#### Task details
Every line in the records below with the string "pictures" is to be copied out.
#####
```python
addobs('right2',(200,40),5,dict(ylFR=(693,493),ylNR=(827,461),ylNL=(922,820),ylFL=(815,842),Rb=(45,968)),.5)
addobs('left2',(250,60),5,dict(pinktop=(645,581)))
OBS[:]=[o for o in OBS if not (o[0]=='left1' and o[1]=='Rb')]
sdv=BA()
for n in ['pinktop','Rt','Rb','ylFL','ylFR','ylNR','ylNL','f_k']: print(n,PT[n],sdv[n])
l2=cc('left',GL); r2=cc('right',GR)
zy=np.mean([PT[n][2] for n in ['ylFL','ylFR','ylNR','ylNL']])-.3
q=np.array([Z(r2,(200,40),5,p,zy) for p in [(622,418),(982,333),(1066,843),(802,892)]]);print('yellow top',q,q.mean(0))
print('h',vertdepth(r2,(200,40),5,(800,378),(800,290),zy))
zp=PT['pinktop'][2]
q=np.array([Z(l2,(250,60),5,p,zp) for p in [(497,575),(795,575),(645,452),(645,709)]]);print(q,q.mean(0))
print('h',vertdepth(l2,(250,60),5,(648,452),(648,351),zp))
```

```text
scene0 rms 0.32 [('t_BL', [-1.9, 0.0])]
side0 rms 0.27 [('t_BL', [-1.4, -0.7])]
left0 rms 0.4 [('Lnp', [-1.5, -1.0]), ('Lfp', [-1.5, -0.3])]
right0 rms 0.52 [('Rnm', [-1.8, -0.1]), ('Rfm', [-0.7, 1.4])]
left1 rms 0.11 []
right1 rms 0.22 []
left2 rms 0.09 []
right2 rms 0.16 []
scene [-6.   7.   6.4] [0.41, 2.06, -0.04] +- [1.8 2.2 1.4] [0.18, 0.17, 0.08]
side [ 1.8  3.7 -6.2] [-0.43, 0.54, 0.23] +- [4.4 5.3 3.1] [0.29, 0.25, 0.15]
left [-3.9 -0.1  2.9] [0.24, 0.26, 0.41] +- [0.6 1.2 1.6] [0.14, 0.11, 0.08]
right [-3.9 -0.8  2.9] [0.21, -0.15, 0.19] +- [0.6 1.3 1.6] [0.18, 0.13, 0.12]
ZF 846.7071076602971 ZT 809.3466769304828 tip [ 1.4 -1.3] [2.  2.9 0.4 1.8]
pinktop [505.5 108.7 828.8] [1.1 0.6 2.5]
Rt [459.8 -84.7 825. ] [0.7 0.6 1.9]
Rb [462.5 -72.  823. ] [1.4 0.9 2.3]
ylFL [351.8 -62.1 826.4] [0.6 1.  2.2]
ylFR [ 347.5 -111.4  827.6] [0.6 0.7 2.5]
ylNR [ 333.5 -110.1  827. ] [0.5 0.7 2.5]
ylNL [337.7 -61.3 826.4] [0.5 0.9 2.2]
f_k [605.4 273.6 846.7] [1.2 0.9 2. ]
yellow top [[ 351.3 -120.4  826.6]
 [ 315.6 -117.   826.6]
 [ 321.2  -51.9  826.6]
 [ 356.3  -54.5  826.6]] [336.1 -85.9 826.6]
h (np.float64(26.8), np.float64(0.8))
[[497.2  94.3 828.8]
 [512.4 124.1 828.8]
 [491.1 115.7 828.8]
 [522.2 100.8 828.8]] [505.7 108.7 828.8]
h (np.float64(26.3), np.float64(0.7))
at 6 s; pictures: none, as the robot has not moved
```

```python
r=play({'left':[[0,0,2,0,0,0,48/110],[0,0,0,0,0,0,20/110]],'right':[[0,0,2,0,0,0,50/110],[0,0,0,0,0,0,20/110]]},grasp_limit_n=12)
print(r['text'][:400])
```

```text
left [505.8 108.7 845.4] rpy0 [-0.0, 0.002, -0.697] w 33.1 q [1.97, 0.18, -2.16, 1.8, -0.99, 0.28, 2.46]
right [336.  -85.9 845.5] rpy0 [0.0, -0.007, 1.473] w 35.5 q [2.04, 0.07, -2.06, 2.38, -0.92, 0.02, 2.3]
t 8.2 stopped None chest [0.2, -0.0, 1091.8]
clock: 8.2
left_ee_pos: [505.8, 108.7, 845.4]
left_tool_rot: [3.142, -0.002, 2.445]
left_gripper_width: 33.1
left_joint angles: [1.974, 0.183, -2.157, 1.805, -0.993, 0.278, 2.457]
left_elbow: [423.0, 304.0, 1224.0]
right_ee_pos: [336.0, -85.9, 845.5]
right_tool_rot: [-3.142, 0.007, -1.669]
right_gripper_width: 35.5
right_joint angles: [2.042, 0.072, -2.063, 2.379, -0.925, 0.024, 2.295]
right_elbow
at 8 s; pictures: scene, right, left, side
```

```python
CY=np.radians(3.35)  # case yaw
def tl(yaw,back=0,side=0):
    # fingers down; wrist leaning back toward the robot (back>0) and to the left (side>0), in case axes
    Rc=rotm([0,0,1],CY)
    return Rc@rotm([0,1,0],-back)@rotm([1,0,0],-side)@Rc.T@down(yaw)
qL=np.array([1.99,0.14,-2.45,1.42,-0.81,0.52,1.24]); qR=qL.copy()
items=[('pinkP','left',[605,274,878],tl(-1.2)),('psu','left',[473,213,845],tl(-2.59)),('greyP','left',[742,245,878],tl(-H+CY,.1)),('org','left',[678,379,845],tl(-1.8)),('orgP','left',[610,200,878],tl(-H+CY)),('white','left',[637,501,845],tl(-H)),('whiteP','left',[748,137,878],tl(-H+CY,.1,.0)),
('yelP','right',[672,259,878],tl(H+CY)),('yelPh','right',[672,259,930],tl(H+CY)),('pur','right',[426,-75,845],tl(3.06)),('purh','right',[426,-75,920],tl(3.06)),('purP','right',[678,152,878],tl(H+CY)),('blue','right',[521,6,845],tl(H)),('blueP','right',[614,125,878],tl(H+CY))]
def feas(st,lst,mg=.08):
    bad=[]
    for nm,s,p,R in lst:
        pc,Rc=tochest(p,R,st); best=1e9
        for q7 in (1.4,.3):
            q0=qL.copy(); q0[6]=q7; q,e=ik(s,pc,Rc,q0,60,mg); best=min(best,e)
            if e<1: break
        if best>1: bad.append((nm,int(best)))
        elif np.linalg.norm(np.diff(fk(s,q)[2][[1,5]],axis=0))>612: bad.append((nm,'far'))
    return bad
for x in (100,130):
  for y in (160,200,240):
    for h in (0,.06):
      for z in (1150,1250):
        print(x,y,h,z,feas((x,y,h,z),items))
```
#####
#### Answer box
at 6 s; pictures: none, as the robot has not moved
at 8 s; pictures: scene, right, left, side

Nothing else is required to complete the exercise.